08.10.08
Popper was wrong, history has meaning
Our thinking is conditioned by Darwinism, which throws ‘evolution’ into the past, with a tacit set of assumptions about random evolution. The result is an enforced incoherence. This is often matched with a prejudice against any consideration of a science of history in the large, and/or any attempt using the philosophy of history to seek historical meaning. A further critique of the idea of universal history comes from the postmodern rejection of the Grand Narrative.
In this context the status of a science of history is ambiguous, as the philosopher Karl Popper in his critique of historicism insisted, with his rejection of the idea that history has meaning. Yet as the labors of archaeological research proceed a falsification of this perspective emerges. Karl Popper was wrong: history has meaning, and we can discover large-scale coherence in its unfolding. It is hard to break the habit of thinking universal histories have all been discredited.

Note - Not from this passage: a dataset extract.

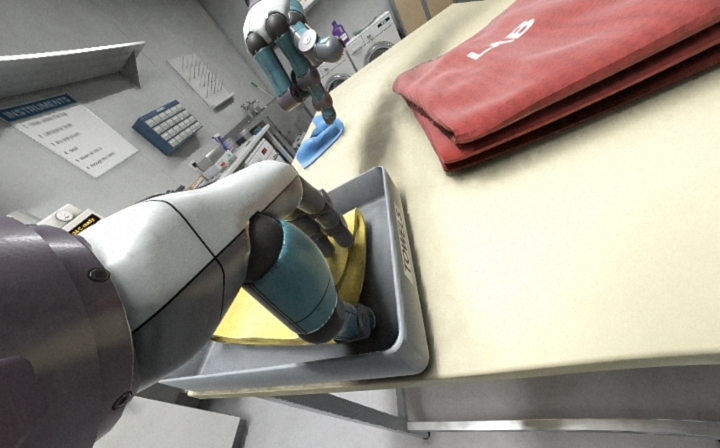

Suddenly we see the existence of a world system, but this requires looking beyond individual civilizations to the whole phenomenon of Civilization since the Neolithic.
As we proceed in search of history we will discover an irony, which is that we will find evolution in history, and then history in evolution, and this will give us an insight into the descent of man. We must move beyond the myth of purely genetic evolution, and the fixation on natural selection. We can recalibrate our definition of ‘evolution’ to include man’s past, present, and future, with a new kind of model that can carefully define the nature of our evolving freedom.

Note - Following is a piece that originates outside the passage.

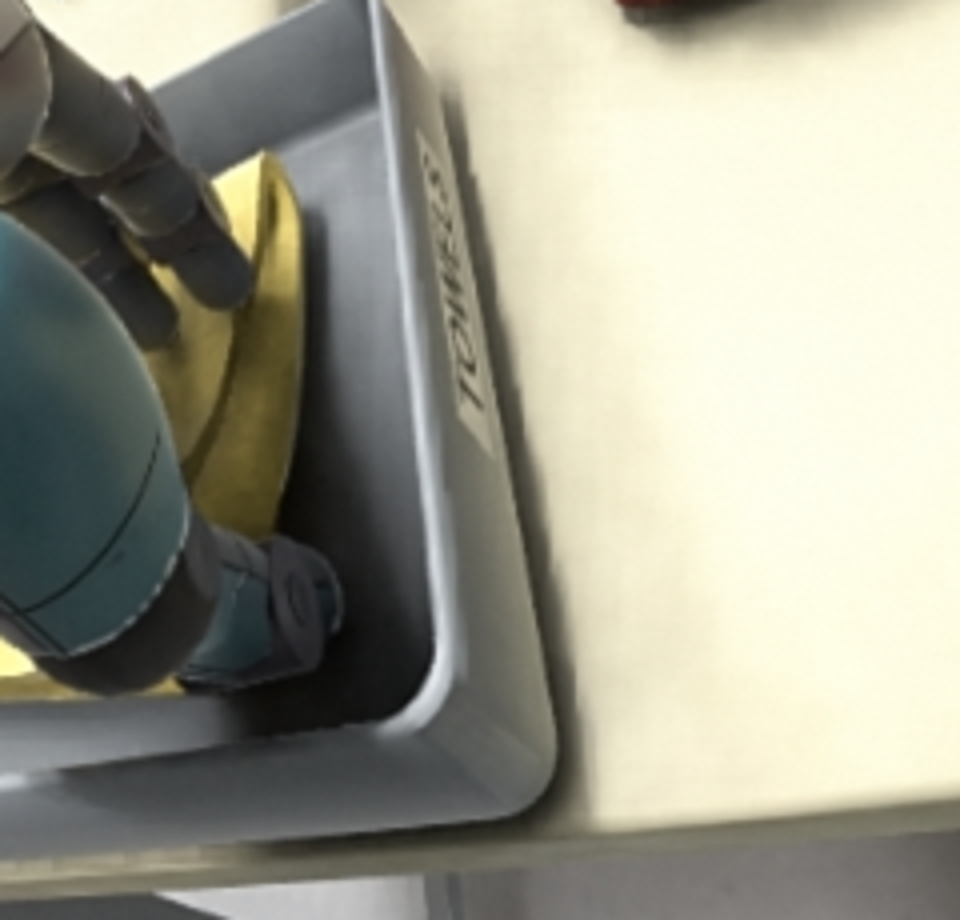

The evolution of man is, and remains, a complete mystery. There is something almost mythological in the projection of Darwinian scenarios of natural selection onto the Paleolithic. Such evidence as we have is mostly that of skeletal remains, highly incomplete, of a series of hominids stretched over millions of years. Dogmatism in such a situation takes on an almost religious character in Darwinists. In the midst of this void of hard information we are to believe that all the complex functions of the human advance are to be ascribed to processes of natural selection and adaptation. Such claims, pressed into service for metaphysical conclusions, are weak in their evidentiary basis. In contradiction to this, flagrantly out in the open, is the evidence of a Great Explosion in the period around 50,000 B.C. As if crossing a threshold homo sapiens suddenly begins to leave traces of all the forms of higher culture that are characteristic of man as we find him in history. The suddenness and depth of this rapid passage, if we can trust the data, call out for explanation beyond the standard and very vague claims of mysterious mutations. This is really a question of what we mean by ‘macroevolution’, as opposed to ‘microevolution’. Is not Darwin’s theory really one of microevolution? The problem is that observing anything that resembles macroevolution demands a very detailed record of evolutionary sequences, and this invokes a crisis of correct observation.

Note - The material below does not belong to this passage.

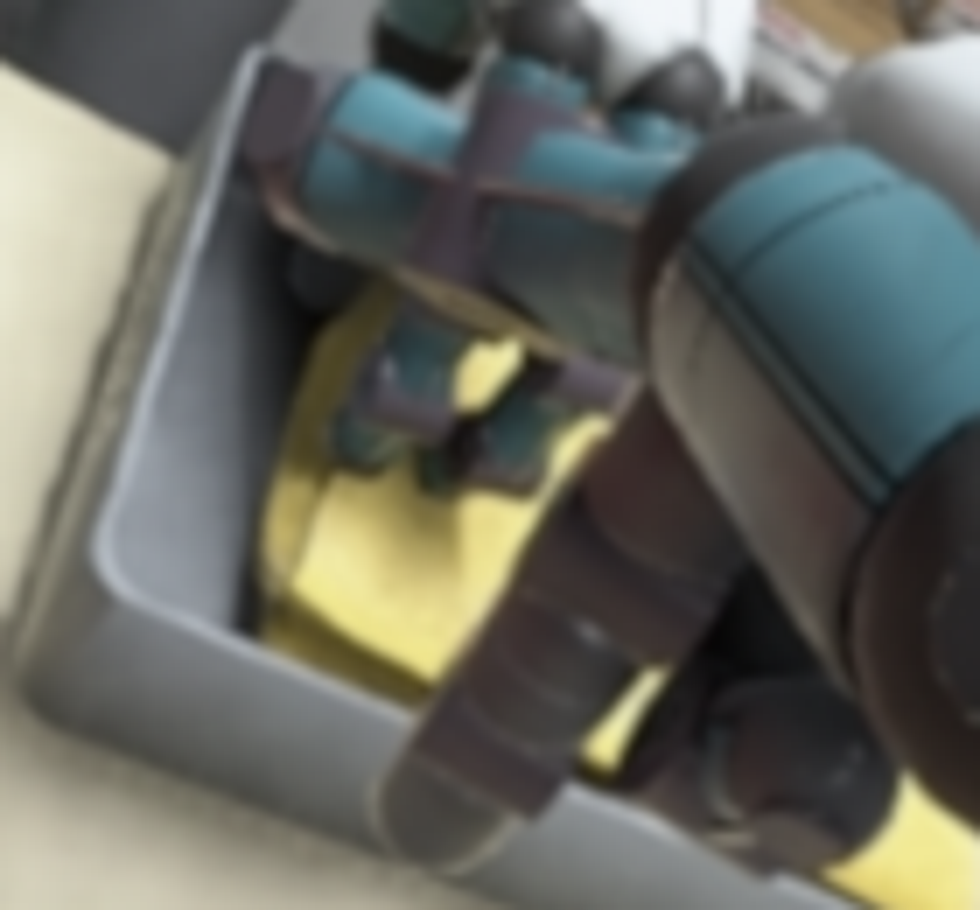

We are ready to take a look at the evidence for non-random evolution in history itself, mindful of the distinctions we think we should or should not make between cultural and biological evolution. There is an irony to our views of evolution. We look to deep time to find the answers to our quest to understand evolution, and yet we have very little data to conclude anything. We then apply that thinking to history, and yet here we have what is really a far more detailed record, seen at close range. We fail to suspect the fallacy here, or that history itself shows the direct evidence of evolution.